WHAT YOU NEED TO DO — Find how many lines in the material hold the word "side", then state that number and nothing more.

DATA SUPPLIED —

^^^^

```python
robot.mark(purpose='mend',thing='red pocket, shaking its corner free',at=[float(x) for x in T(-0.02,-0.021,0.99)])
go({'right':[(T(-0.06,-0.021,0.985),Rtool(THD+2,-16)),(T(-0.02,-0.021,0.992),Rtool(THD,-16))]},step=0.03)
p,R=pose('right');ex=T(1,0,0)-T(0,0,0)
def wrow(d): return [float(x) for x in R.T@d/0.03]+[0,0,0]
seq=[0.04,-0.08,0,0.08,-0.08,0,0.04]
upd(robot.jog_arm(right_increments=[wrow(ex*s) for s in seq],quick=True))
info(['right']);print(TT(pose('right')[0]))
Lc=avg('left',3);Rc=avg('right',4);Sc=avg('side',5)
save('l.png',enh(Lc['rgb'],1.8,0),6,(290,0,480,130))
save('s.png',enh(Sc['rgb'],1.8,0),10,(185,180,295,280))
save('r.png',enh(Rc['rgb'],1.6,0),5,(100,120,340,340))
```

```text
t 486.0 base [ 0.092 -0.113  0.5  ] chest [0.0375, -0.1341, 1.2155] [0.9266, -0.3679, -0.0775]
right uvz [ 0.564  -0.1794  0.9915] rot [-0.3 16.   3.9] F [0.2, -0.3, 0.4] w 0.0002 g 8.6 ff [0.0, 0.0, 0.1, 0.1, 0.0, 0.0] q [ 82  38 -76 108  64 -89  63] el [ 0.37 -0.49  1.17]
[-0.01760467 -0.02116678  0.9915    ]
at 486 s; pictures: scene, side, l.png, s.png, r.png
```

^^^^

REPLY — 2